Detection Infrastructure Evolves
Several developments suggested improved detection capabilities. Some journals have hired research integrity specialists to screen submissions prior to publication. Reference management software, including Zotero, Mendeley, EndNote, and Papers now integrate the Retraction Watch database, providing automated alerts when papers in personal libraries are retracted.
The Cochrane Collaboration has similarly incorporated retraction checking into its systematic review processes. Dr. Oransky emphasized the practical importance: "If you are publishing, or just doing research, or just keeping a library, a personal electronic library of papers [...] all of this software actually uses the Retraction Watch database."
The Center for Scientific Integrity has expanded beyond Retraction Watch to include a Sleuths in Residence Program, the Elisabeth Bik Science Integrity Fund supporting independent investigators, a Hijacked Journal Checker identifying compromised publications, and the recently launched Medical Evidence Project examining papers that inform clinical guidelines.
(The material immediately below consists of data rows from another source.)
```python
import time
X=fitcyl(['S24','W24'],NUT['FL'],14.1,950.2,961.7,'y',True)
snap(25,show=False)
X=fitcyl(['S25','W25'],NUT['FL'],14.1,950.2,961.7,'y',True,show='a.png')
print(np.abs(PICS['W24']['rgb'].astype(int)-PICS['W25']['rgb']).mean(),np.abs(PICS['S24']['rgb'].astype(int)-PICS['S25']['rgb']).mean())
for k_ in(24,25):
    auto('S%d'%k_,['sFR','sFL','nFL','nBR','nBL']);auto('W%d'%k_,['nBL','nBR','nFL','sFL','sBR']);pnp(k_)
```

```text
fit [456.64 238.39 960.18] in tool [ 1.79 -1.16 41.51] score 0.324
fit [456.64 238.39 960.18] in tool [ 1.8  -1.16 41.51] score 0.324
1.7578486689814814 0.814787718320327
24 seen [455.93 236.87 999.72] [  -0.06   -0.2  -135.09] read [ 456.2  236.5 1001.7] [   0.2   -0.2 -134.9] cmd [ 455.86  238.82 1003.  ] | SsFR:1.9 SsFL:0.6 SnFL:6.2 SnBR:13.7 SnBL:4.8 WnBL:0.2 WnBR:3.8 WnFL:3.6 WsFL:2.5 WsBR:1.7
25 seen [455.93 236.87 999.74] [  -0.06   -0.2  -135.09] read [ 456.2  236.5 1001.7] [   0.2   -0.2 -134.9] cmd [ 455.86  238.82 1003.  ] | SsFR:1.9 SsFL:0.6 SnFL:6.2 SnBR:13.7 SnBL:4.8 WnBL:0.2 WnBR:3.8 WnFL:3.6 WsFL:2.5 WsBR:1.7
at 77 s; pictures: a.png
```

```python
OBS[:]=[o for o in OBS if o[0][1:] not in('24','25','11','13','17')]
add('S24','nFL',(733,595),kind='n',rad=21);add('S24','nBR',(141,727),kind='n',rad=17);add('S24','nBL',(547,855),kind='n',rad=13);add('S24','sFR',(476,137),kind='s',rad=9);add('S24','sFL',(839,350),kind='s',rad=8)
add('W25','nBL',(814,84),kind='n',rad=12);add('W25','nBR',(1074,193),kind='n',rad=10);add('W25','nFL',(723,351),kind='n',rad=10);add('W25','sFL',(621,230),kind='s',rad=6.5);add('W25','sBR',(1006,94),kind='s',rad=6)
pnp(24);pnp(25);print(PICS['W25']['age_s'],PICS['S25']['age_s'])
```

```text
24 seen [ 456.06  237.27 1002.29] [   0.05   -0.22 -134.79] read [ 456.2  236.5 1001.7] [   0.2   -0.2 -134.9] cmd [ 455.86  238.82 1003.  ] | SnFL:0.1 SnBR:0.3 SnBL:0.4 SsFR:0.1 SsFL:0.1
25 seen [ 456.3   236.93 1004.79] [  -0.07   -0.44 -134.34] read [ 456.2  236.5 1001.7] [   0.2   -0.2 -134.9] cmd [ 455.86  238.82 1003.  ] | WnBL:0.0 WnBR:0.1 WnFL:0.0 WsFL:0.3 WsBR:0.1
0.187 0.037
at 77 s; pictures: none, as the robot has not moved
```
Institutional Response Required
Both Canadian and UK parliamentary committees have examined scientific integrity issues. The UK House of Commons report concluded: "[T]his should happen much faster. We should stop having months or even years of not correcting the record."
Dr. Oransky warned of consequences for self-governance failure: "If you don't self-police, if you don't correct the record, if you don't sanction people who commit fraud, [...] someone else will come in and do that. And it very well could be a government that you don't like."
India's ranking system now penalizes universities with above-average retraction rates, though Dr. Oransky acknowledged implementation challenges. The approach represents one attempt to create institutional accountability for research integrity.
While industry-sponsored research showed comparable or lower rates of outright fraud compared with other funding sources, Dr. Oransky attributed this to heightened regulatory scrutiny rather than inherently better practices. He advocated for data transparency initiatives such as the Yale Open Data Access project, which provides public access to pharmaceutical company trial data under specified conditions.